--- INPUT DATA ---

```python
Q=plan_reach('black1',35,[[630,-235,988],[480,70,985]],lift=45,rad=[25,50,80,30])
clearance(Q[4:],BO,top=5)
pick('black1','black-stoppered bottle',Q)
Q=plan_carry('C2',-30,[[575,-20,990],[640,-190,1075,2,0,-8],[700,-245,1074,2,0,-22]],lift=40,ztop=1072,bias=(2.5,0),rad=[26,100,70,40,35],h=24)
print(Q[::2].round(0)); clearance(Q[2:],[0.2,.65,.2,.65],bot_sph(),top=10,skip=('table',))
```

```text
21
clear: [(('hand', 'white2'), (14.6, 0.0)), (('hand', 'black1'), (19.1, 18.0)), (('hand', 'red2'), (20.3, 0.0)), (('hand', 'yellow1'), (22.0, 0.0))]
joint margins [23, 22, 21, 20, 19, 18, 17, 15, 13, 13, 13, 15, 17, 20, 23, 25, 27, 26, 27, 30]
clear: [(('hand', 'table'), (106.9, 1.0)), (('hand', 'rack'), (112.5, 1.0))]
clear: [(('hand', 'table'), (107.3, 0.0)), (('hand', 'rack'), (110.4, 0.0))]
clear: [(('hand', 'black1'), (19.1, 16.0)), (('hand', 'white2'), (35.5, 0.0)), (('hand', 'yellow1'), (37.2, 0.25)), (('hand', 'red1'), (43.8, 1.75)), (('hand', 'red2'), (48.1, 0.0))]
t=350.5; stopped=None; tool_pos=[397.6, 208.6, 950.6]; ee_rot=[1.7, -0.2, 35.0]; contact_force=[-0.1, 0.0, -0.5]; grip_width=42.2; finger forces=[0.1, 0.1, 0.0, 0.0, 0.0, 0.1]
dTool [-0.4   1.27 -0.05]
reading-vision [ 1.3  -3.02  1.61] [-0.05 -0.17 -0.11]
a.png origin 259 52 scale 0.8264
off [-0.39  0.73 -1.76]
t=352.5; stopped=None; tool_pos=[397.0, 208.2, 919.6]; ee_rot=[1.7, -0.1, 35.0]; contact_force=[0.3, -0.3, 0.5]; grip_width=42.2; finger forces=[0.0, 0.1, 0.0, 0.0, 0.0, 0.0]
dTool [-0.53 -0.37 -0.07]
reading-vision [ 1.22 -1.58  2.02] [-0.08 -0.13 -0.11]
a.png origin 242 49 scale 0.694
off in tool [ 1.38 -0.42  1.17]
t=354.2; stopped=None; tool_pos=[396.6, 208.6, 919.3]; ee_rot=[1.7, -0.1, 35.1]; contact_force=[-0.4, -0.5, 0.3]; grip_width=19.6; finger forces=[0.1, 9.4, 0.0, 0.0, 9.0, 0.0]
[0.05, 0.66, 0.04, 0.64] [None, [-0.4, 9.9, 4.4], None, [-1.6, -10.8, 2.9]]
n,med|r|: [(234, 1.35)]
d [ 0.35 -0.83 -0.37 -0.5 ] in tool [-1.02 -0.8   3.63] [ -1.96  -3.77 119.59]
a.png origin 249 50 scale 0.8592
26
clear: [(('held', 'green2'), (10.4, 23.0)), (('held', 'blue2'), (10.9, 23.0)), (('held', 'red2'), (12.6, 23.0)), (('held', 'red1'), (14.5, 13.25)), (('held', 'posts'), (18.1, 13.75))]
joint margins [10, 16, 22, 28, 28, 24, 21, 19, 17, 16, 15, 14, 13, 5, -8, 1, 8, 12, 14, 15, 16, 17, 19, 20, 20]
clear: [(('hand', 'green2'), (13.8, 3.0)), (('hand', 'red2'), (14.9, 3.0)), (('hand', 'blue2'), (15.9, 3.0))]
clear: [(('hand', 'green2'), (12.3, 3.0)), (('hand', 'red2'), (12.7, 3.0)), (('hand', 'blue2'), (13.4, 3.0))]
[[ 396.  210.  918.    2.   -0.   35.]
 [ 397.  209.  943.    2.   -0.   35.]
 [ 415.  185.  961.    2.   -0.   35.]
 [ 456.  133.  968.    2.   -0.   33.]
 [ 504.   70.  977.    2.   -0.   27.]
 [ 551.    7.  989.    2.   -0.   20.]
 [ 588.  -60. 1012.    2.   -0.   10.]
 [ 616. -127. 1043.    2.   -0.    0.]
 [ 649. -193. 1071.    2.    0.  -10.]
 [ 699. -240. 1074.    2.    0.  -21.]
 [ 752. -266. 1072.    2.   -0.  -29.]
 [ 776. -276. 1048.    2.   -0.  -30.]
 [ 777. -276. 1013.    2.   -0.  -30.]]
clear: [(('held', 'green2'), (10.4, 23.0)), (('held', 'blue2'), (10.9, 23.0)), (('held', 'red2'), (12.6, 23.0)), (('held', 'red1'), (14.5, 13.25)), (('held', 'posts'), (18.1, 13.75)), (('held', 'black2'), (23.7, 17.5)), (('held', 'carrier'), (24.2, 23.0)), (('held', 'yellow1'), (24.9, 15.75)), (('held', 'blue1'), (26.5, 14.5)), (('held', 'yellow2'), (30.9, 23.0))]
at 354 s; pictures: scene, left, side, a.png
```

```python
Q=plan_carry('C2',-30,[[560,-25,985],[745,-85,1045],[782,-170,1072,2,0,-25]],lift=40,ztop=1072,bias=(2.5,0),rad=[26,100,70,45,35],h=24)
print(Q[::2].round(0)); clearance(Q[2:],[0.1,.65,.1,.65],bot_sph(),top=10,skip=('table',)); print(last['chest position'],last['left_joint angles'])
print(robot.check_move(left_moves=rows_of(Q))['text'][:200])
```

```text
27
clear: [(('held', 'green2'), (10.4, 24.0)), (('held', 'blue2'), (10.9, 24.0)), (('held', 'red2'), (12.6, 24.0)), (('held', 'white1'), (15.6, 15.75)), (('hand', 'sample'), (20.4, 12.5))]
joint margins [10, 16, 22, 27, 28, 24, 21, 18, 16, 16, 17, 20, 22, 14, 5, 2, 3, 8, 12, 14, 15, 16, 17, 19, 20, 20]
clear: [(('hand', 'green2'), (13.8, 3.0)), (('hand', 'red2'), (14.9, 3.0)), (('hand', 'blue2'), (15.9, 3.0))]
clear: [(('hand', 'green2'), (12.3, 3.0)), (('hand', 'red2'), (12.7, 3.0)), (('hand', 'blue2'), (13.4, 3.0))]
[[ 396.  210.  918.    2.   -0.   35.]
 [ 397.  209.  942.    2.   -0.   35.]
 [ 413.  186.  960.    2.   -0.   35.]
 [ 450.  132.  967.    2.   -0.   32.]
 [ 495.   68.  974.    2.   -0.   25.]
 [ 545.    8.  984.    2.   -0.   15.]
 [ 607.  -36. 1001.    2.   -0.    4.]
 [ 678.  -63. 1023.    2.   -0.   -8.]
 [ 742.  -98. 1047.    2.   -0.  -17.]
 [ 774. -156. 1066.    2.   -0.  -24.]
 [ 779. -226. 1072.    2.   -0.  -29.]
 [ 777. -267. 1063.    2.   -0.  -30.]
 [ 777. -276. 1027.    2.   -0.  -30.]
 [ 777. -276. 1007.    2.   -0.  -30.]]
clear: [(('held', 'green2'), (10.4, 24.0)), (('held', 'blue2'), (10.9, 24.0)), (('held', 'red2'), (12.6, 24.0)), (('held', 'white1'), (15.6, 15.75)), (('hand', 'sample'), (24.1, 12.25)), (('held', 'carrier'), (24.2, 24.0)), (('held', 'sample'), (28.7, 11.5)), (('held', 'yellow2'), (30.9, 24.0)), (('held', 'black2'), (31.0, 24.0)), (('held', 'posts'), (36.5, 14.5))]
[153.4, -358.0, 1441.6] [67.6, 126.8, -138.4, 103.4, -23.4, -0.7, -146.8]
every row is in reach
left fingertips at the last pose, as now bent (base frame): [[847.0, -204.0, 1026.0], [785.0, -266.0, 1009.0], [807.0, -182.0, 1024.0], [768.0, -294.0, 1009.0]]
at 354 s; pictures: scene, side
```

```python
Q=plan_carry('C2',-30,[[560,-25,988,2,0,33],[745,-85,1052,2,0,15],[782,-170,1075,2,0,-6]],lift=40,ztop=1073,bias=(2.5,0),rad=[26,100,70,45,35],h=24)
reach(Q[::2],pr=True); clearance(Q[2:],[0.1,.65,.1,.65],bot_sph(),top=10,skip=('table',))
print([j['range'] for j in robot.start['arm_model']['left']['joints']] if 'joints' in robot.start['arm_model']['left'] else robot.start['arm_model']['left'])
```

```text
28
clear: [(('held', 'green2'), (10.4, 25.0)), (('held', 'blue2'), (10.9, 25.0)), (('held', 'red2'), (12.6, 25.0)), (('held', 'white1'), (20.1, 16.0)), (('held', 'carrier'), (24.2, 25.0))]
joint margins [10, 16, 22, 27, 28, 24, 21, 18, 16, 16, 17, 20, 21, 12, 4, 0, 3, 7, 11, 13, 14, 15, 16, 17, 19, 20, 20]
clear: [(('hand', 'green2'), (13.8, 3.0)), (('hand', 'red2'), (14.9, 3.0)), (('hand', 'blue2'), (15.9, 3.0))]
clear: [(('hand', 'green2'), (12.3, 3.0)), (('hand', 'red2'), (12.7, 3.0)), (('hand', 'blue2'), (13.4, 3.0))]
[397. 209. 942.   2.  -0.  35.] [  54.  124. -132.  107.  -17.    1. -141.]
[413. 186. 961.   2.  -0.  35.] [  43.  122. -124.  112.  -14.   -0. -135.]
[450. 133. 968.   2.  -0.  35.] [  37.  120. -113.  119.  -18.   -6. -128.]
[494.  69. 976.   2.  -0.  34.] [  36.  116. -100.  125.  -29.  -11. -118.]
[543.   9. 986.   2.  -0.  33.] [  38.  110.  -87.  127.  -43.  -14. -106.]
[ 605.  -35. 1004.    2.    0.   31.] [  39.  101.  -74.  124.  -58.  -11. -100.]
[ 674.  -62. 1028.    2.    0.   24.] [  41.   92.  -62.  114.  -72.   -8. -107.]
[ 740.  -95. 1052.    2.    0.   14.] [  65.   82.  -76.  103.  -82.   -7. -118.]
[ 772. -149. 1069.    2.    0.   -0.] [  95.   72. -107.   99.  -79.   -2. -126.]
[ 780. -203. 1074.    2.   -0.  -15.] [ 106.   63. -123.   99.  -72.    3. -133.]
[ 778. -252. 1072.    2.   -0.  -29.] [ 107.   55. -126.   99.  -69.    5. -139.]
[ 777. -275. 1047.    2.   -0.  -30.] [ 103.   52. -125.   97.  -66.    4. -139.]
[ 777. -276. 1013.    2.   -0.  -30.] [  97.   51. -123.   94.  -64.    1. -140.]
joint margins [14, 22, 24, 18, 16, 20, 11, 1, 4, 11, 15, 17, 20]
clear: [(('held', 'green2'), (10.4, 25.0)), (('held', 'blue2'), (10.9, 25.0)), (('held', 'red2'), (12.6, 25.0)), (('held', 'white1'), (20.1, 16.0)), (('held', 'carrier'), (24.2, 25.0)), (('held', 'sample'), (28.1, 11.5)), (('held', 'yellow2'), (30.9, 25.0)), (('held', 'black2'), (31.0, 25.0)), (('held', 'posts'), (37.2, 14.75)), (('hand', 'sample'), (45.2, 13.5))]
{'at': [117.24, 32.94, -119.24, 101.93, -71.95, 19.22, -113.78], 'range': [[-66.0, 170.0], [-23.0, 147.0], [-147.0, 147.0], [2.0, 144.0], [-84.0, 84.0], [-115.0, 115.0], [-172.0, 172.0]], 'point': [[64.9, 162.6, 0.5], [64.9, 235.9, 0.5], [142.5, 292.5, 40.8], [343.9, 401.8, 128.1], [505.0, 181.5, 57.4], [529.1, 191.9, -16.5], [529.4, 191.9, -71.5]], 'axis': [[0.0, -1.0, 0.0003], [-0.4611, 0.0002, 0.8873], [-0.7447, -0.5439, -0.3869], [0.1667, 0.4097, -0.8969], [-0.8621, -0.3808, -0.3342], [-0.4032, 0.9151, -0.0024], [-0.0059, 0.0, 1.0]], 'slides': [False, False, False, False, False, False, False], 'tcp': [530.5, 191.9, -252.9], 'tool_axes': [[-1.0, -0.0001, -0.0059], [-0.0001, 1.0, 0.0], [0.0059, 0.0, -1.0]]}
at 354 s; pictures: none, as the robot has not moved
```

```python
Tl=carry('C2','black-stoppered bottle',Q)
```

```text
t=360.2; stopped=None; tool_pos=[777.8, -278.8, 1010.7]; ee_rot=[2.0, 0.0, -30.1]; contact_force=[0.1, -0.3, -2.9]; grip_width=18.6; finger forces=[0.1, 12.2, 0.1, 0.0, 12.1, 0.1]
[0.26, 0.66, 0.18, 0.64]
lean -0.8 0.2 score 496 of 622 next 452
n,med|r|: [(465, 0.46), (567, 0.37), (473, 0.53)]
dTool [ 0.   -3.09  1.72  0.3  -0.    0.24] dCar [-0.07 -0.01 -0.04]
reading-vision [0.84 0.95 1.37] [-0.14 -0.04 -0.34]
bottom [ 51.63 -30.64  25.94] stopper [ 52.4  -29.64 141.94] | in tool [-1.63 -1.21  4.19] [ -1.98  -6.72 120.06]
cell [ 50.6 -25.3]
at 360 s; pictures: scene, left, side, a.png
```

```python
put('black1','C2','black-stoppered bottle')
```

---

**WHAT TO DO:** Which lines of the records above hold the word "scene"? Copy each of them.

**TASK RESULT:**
at 354 s; pictures: scene, left, side, a.png
at 354 s; pictures: scene, side
at 360 s; pictures: scene, left, side, a.png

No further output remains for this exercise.